Another artistic high-point for death metal is At the Gates. Atypical for a Swedish band, their music was melodic yet angular, sounding much like stripped modern classical music for guitars, bass, and drums. Indeed, on 1992's "The Red in the Sky is Ours," At the Gates pioneered the use of the violin in death metal and wrote musically advanced, beautiful pieces that are mournful, poetic, and exhilarating all at once. The lyrics here are more introspective and the vocal performances are consequently full of anguish. Even if you don't like metal, this should be an interesting listen.
One of the weirdest albums ever (regardless of genre), Demilich's "Nespithe" is an unrecognized classic of technical death metal. A gurgling belch of a vocalist atop winding, organic death metal riffs like limbs of a tree and drums that alternate between blast and groove are just some of the ingredients to Demilich's unique formula. The hilariously weird song titles, lyrics, and album art add to the strangeness. If it weren't out of print, you might find this album in some alien record store on a far-away world, in another dimension.

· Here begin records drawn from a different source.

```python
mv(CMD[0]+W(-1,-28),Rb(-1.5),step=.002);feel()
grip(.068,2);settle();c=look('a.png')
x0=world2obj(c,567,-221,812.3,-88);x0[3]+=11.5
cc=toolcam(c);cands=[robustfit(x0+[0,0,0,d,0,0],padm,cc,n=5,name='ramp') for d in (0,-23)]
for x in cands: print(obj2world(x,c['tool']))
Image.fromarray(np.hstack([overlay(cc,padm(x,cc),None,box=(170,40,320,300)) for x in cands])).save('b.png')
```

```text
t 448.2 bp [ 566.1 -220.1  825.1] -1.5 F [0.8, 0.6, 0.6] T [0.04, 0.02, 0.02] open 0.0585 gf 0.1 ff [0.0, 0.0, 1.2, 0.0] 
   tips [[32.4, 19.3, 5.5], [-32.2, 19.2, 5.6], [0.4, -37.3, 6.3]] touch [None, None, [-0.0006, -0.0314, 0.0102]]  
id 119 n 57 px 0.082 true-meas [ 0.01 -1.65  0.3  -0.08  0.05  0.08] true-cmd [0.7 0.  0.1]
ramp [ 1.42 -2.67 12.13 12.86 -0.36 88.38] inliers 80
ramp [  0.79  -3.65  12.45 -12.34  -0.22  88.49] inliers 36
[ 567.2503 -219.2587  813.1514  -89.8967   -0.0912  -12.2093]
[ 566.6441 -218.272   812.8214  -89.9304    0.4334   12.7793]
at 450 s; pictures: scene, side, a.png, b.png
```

Last but definitely not least is Massacra. Their debut full-length, "Final Holocaust," is a timeless slab of highly energetic structural death metal. Like many Southern European bands, this is slightly reminiscent of what bands from Brazil and other South American nations were doing: it has that primitive rage and masculinity, but also a kind of finesse in riffing and songwriting that could only be created by alienated yet intelligent teens laboring to create meaning in a society focused on the trivial. In their own words: "[this] must be death metal from hell."






















Comments
"Final Holocaust" is Massacra's first full-length.
Not a single DEATH album here? Who are you kidding? first of all "Seven Churches" is not even death metal, yeah there may be a hint of it but sorry.. "Scream Bloody Gore" is considered first real Death metal album. And any latter Death album is better them Morbid Angel's... just listen to solos of Schuldiner/Murphy/Masvidal/LaRoque... Trey Azagthoth was never able to write anything so melodic, emotional and technical.
Great article. I have to agree, these are all pretty much top tier albums. With Legion, The Rack, and Nespithe being my favorites.